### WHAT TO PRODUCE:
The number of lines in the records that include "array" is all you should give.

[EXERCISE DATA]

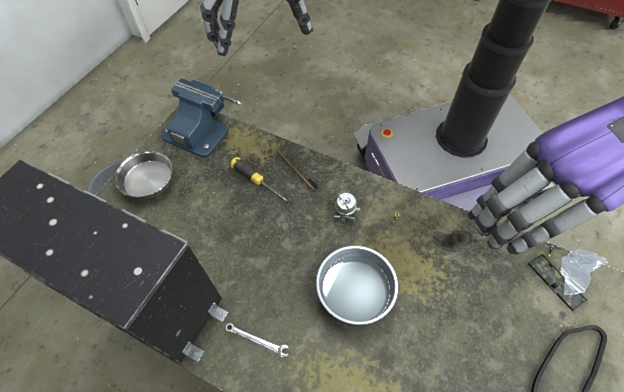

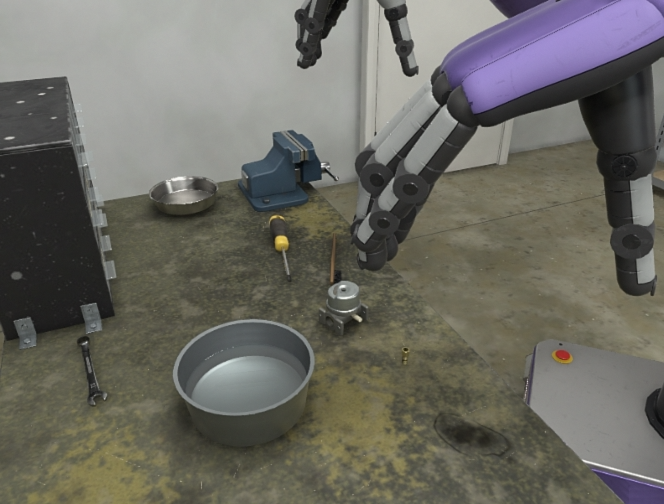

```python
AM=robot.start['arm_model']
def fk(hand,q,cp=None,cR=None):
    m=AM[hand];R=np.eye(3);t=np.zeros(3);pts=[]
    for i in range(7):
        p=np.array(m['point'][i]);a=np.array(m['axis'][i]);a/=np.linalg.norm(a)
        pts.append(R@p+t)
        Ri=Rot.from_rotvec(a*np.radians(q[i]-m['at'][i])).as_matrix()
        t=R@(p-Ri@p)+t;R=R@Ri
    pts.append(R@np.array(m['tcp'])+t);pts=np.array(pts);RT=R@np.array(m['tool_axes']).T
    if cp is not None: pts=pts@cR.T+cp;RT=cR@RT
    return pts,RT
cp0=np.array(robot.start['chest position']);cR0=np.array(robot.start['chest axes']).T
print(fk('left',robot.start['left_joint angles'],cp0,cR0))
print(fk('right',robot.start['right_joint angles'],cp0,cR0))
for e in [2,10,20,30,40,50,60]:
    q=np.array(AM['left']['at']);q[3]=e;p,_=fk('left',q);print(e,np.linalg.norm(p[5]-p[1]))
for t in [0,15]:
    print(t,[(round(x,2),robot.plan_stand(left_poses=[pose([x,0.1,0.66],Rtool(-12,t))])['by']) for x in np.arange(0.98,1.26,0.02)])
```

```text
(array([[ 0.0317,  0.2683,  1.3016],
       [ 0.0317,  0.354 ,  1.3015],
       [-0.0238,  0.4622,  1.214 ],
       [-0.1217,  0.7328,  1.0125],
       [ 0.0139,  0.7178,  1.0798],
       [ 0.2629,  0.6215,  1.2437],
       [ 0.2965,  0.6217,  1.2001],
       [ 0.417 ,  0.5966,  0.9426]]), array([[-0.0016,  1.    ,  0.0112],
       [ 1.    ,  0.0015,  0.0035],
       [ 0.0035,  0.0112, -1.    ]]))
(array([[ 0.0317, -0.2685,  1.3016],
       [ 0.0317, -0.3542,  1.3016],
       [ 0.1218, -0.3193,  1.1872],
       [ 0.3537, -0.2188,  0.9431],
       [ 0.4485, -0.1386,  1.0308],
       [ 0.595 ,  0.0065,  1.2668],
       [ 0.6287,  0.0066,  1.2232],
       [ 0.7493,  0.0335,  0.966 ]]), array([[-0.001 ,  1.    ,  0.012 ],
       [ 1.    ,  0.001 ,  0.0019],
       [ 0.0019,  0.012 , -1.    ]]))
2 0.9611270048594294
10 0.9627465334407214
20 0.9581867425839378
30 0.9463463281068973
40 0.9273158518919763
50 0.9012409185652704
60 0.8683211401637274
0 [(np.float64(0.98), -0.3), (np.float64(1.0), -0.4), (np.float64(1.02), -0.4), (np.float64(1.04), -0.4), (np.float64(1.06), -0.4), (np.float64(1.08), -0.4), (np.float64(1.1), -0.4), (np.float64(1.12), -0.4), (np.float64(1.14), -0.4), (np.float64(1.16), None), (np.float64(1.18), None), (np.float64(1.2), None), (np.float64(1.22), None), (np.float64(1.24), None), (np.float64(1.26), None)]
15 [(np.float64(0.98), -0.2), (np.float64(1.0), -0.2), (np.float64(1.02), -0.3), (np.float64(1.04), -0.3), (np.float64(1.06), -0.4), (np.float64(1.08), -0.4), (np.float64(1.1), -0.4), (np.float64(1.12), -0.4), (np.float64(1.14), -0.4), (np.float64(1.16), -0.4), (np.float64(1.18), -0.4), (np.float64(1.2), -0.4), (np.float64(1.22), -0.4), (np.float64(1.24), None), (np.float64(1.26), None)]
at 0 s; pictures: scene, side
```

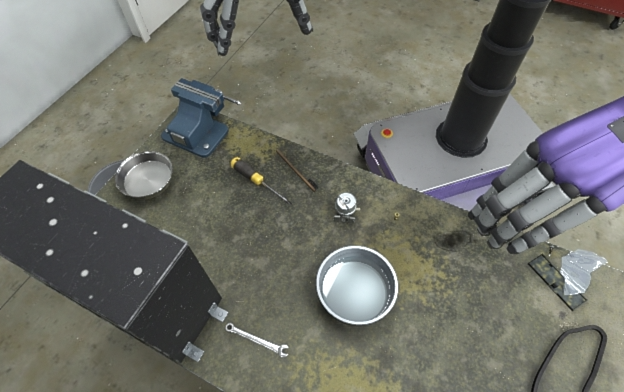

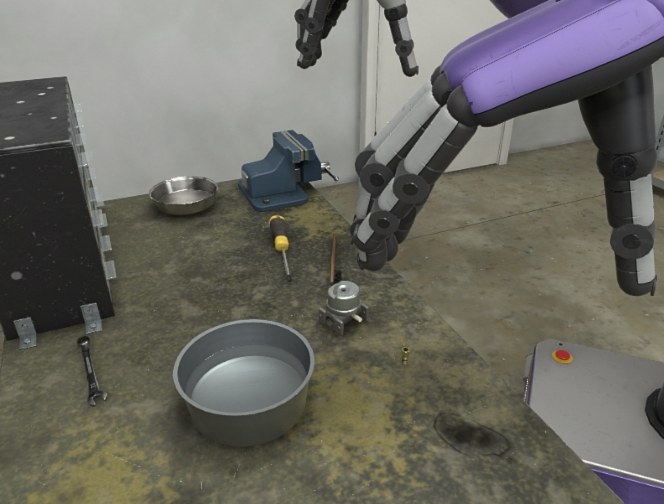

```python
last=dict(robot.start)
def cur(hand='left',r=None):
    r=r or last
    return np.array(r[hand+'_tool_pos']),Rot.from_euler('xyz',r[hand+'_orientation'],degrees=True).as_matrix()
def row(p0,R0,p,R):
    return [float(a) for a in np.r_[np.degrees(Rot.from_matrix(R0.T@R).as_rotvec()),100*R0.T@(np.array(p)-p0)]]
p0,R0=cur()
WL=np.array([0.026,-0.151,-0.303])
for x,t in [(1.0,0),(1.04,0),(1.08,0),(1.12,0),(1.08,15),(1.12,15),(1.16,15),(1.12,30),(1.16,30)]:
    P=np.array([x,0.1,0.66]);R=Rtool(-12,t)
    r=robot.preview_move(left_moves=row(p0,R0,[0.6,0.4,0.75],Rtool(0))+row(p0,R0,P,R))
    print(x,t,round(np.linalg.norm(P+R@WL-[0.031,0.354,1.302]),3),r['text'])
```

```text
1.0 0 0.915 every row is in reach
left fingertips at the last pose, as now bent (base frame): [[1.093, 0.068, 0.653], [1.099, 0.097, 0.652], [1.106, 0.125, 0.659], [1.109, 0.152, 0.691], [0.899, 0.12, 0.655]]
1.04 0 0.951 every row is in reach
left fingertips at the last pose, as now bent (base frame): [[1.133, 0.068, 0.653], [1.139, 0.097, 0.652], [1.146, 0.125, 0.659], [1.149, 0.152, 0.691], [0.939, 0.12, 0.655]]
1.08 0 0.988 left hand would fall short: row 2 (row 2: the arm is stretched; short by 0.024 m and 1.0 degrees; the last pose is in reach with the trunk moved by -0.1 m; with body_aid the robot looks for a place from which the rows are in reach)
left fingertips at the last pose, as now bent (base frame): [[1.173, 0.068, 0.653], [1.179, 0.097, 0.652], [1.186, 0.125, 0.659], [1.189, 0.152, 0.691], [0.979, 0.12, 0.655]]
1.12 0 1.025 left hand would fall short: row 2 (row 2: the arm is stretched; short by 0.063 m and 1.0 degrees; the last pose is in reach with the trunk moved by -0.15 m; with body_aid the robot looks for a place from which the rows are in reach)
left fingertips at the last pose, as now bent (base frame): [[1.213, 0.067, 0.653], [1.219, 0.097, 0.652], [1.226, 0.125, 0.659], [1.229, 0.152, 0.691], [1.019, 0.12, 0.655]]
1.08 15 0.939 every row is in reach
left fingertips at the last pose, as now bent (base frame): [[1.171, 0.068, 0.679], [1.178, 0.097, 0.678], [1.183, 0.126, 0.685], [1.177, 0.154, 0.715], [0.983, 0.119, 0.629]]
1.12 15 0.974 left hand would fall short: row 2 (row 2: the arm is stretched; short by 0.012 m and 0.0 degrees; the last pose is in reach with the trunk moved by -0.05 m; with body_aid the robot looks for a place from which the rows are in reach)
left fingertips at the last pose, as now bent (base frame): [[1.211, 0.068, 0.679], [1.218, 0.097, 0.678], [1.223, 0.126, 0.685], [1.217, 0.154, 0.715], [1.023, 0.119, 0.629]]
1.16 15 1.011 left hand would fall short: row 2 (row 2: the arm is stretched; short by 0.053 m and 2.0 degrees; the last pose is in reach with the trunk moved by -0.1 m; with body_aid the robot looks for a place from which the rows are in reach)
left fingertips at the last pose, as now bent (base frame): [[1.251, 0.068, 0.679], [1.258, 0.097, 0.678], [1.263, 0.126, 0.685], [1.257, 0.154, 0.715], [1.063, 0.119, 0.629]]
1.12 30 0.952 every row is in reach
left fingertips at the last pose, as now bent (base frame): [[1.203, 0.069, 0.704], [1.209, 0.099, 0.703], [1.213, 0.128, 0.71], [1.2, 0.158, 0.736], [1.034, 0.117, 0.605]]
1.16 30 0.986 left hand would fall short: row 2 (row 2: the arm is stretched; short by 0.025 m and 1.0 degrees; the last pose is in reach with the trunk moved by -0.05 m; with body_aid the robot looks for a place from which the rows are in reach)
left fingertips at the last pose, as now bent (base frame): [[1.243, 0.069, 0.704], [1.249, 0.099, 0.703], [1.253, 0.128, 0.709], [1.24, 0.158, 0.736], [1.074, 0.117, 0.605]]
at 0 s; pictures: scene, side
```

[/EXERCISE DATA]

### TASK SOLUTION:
12